Petters Ponzi Trustee Sets $160 Million Liquidation

Meland Budwick, P.A. | January 29, 2016

Michael Budwick and Barry Mukamal and Solomon B. Genet

Michael Budwick, of Meland Budwick, P.A.,
Barry Mukamal, trustee, with Kapila & Company,
and Solomon B. Genet, with Meland Budwick, P.A.

Miami attorneys from Meland Budwick, P.A. helped craft a more than $160 million liquidation plan to repay victims of one of the largest Ponzi schemes in history.

Michael Budwick, Sol Genet and Peter Russin represent the trustee for two South Florida-based hedge funds that were major lenders to Petters Co. Inc., whose owner Tom Petters diverted the funds as part of a $3.65 billion fraud.

Palm Beach Finance Partners LP and Palm Beach Finance II LP suffered about $651 million in cash basis losses, the second-largest amount a lender lost in the scheme, according to a disclosure statement filed with the Jan. 15 bankruptcy liquidation plan in Minnesota. The funds lent about $8.6 billion and were paid about $8 billion.

The two hedge funds filed for Chapter 11 bankruptcy protection in the Southern District of Florida in 2009 after Petters’ fraud was uncovered. Kapila Mukamal consultant Barry Mukamal in Miami was designated as trustee.

The proposed liquidation plan will substantively consolidate several debtors so they can pay victims from a single asset pool to avoid the risks and costs of further litigation while providing “fair, equitable and reasonable treatment to all creditors,” according to the disclosure statement.

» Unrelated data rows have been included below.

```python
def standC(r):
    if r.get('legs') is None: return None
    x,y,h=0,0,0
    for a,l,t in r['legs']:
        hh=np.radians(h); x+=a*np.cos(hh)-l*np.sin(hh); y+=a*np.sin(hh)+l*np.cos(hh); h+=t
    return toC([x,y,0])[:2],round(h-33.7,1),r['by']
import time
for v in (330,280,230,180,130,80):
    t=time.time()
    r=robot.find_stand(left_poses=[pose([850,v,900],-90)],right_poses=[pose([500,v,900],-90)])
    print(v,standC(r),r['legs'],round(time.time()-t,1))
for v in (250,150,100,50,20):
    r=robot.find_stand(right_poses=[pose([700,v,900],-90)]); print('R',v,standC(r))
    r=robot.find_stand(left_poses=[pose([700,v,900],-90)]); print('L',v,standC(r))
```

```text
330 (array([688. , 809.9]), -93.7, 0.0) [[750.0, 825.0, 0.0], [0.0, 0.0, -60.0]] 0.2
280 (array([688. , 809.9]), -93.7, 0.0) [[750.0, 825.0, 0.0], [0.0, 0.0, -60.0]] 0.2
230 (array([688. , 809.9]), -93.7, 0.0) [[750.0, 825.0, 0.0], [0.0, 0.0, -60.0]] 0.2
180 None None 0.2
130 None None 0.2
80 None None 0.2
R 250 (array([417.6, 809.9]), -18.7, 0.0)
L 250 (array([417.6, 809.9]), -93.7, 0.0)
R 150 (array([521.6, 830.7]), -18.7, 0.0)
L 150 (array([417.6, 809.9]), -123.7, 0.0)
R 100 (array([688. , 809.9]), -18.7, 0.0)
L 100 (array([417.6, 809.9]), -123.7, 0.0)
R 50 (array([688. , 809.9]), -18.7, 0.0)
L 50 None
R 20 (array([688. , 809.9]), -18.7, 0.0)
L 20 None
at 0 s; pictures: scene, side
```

The debtors have $161.5 million in cash from avoidance actions and asset sales, including about $133 million in the Petters Group Worldwide estate and $26,000 in the Petters Co. Inc. estate. The debtors are still pursuing legal claims that are likely to increase the pool, the statement said.

“The Chapter 11 liquidating plan proposed by Barry Mukamal along with the other major creditors in the PCI bankruptcy, as well as the PCI Chapter 11 trustee, is a watershed event in the Petters bankruptcy case,” Budwick said in an email. “The parties met in mediation in early September and then continued to hammer out a consensual plan which will pave the way for a substantial recovery for the victims of the Petters Ponzi scheme, the third-largest fraud in United States history.”

Mukamal is now pursuing a conspiracy claim bankruptcy court against GE Capital Corp. “for its joinder and complicity in this massive fraud,” Budwick said. That case is before U.S. Bankruptcy Judge Paul Hyman in West Palm Beach.

Petters is serving a 50-year sentence at federal prison in Leavenworth, Kansas, for orchestrating the scheme. He was found guilty in 2009 of wire fraud, mail fraud, conspiracy to commit mail and wire fraud, conspiracy to commit money laundering and money laundering, according to the Justice Department.